4.5.2 Administrative level of city

The administrative level of a city reflects, to some degree, the level of advancement in the digital economy. Considering the considerable discrepancies in economic growth, industrial structure, and technological innovation among municipalities directly under the central government, provincial capitals, vice-provincial cities, and regular cities (Guo B et al., 2022), the strength of the influence exerted by the digital economy on haze pollution may differ in view of the city’s administrative level. In this context, regular cities are categorized as low-level cities, whereas the other cities are categorized as high-level cities.

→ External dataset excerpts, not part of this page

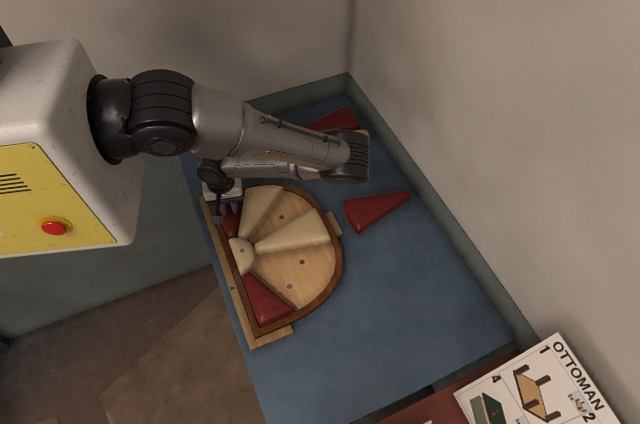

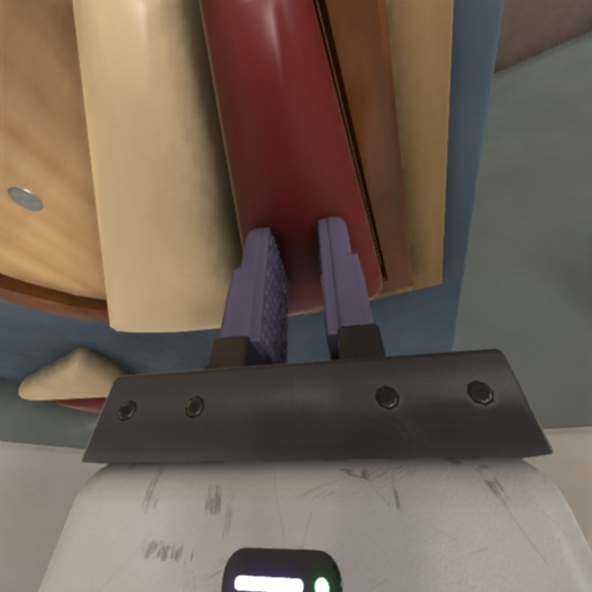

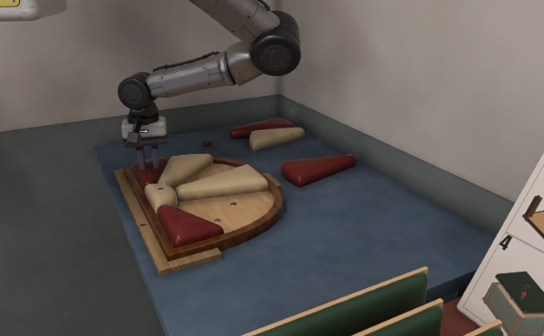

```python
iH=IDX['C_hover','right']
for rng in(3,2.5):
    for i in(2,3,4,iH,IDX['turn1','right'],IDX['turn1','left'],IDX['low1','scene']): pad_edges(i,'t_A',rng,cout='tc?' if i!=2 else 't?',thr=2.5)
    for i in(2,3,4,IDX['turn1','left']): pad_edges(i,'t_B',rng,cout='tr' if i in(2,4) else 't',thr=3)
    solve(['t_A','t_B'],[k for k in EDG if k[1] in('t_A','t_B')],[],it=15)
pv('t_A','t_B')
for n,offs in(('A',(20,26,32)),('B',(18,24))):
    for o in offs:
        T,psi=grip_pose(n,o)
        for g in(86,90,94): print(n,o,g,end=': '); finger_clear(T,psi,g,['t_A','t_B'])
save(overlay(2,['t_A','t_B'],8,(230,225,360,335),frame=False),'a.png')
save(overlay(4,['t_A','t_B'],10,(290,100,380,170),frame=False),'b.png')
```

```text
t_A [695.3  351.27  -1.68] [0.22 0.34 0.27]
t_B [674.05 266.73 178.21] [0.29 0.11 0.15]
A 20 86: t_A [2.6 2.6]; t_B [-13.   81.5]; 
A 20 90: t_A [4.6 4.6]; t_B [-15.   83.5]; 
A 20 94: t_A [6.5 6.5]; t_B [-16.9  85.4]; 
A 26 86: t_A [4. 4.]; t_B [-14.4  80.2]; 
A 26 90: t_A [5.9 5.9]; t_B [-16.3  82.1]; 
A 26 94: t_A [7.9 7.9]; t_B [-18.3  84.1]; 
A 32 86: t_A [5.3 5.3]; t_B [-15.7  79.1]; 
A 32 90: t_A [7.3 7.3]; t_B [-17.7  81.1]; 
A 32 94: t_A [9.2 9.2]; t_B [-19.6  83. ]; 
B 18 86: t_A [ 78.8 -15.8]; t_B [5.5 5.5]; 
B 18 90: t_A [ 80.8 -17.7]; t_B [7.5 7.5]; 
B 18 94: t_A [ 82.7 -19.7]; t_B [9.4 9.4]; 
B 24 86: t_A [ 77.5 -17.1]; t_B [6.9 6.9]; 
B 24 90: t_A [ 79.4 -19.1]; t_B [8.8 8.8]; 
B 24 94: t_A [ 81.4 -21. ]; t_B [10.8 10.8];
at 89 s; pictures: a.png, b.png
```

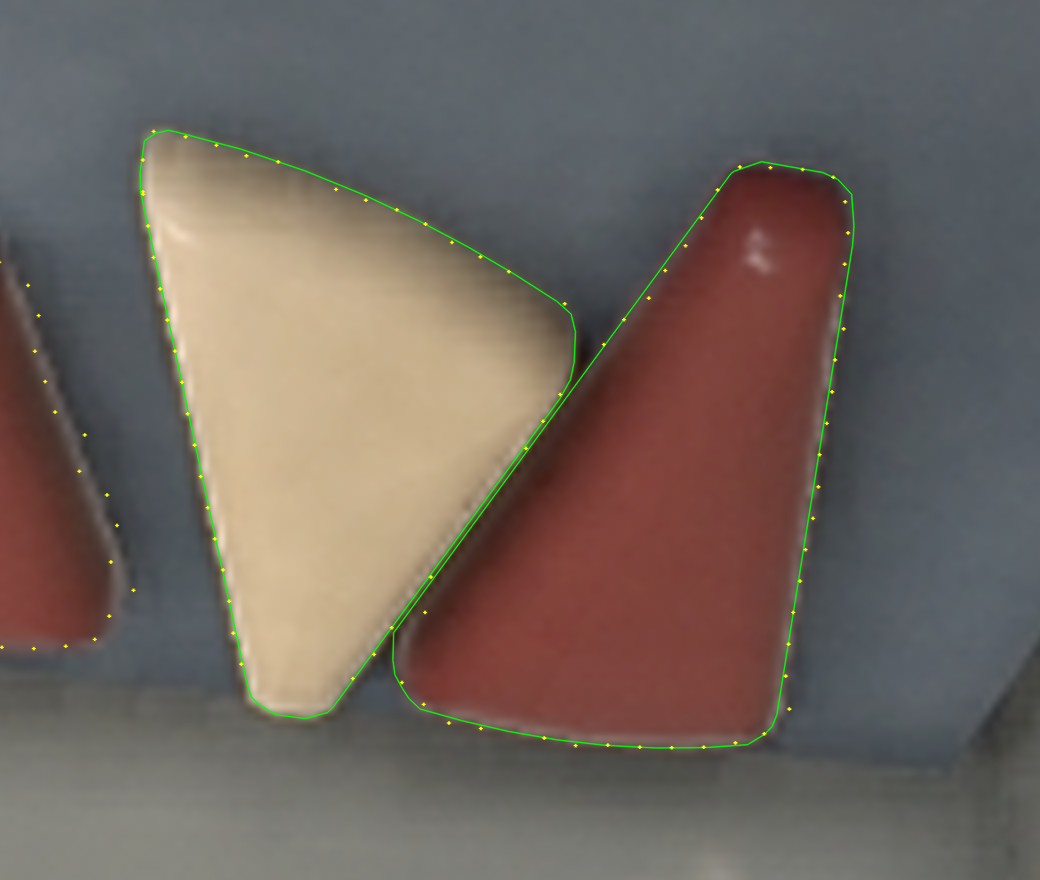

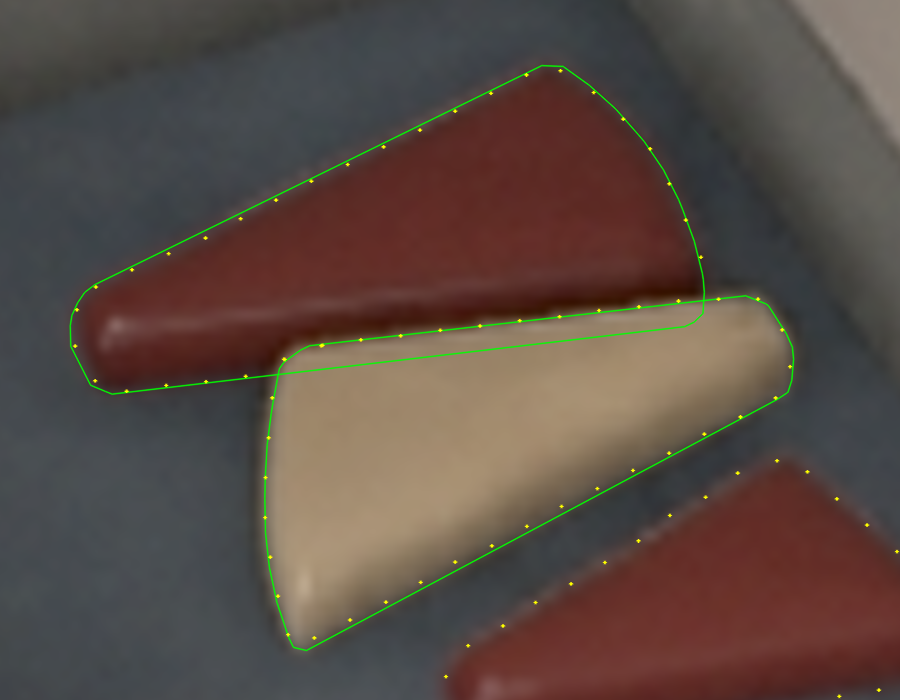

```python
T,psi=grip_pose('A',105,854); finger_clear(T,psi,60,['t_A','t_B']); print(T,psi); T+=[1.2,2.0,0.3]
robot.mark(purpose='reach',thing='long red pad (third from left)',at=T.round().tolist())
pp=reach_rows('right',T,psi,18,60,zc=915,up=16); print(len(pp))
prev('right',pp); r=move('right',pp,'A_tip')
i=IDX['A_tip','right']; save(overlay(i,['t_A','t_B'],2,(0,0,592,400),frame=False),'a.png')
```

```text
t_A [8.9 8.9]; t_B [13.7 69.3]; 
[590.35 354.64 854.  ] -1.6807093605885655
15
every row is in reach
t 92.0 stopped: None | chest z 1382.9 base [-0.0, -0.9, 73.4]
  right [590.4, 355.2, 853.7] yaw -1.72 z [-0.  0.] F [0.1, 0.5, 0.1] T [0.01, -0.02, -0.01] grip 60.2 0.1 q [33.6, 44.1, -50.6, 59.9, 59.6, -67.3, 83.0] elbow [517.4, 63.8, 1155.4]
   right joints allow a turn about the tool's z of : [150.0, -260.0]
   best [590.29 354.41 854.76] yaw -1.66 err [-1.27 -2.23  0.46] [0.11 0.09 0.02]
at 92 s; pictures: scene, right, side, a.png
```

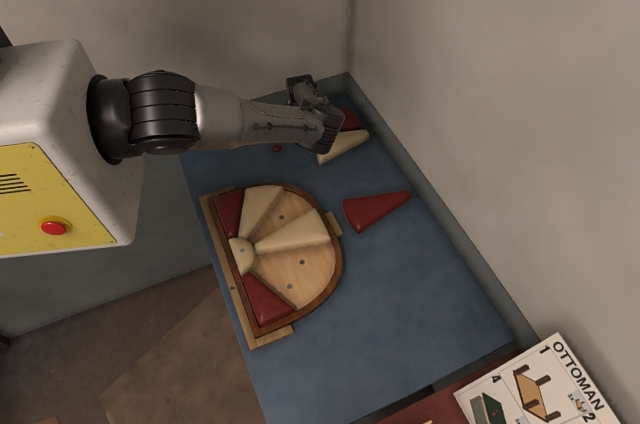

The outcomes from the grouped regression analysis based on city administrative level are demonstrated in columns (3) and (4) of Table 10. The regression analysis reveals that the coefficient of estimation for DIG in high-level and low-level cities is significantly negative. However, the estimated coefficients for the digital economy in higher-level cities are more significant. Moreover, the absolute magnitude of the estimation coefficient for high-level cities is much greater than that for low-level cities. This indicates that the inhibitory impact exerted by the digital economy on haze pollution is likely to be stronger in high-level cities rather than low-level cities. One possible reason is that higher-level cities enjoy more favorable conditions and support, including preferential policies from the central government, the ability to integrate and aggregate data resources to boost the growth of big data experimental zones. Therefore, they are more conducive to the release of the suppressing effect exerted by the digital economy on haze pollution.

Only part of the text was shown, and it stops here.